Short Eulogy for a Best Friend: A Brief, Meaningful Tribute

Write a short eulogy for a best friend that honors the friendship. Get examples, a simple structure, and delivery tips for a brief, heartfelt tribute.

Eulogy Expert

|

Apr 13, 2026

Writing a short eulogy for a best friend sits in a strange space. You're not family, but your grief is just as real. You spent years — sometimes decades — knowing a version of this person that their parents and siblings never saw. Now you have three minutes to put it into words.

This guide gives you a structure, two full example eulogies you can adapt, and the practical advice that makes delivery easier. A short tribute from a best friend often turns out to be the most unexpected and memorable part of a service.

Why a Friend's Eulogy Matters

You know things about your best friend that nobody else in the room knows. The jokes. The dumb road trip in 2011. The week they stayed on your couch after the breakup. The thing they were always scared of and slowly stopped being scared of.

Family members can describe who the person was as a child or a sibling. You can describe who they chose to be when they were picking their own company. That's a different portrait, and it belongs in the service.

Here's the thing: the family will remember your words. Friends hear eulogies from family all the time at these services. A eulogy from the best friend is often what tells them who their person was out in the world.

How Long Should It Be?

Aim for 300 to 500 words. That's two to three minutes of speaking time when you read at a funeral pace, which is slower than ordinary conversation. Most people speak around 130 to 150 words per minute during a eulogy because their voice catches and they pause.

Time yourself reading it aloud, slowly. Whatever length you land on is roughly how long it'll take on the day.

A Four-Beat Structure That Works

You don't need a complicated outline. Most strong short eulogies follow the same four beats:

  1. How the friendship started or what it was. One or two sentences. "Jess and I met our freshman year of college, and somehow I ended up being the one who checked on her every Sunday for the next nineteen years."
  2. One specific memory. Not a list. One scene that shows who she was.
  3. What you'll miss. The honest naming of the loss.
  4. A closing line. A phrase she used, an inside joke the room can follow, or a plain goodbye.

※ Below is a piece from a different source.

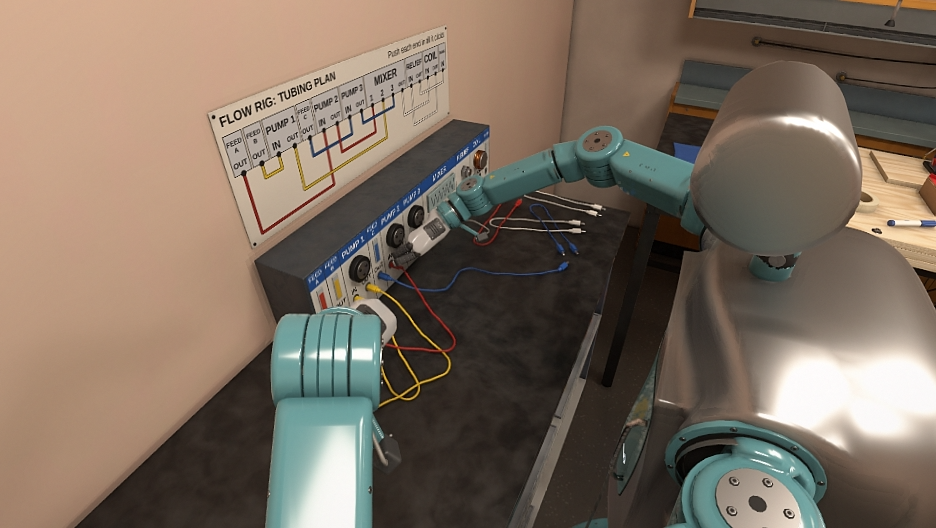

Four moves. If you try to do more in three minutes, the eulogy crowds itself and nothing lands.

Before You Write: Talk to the Family

A quick call or text to the family before the service is always a good idea. Two reasons. First, it helps you avoid repeating stories that another speaker will tell. Second, it lets you check that a particular memory — especially a funny or wild one — is one the family would want shared.

Most families say yes to almost everything. But asking shows care, and it gives you a clearer sense of what the room will be ready for.

Example: A Short Eulogy for a Best Friend Since Childhood

Here's a full example under 300 words. It hits all four beats.

I met Rachel when we were nine years old, at a swim meet neither of us won. She came over to me on the pool deck, dripping, and said, "I hate this, do you hate this?" That was the whole beginning. We were best friends for the next twenty-six years.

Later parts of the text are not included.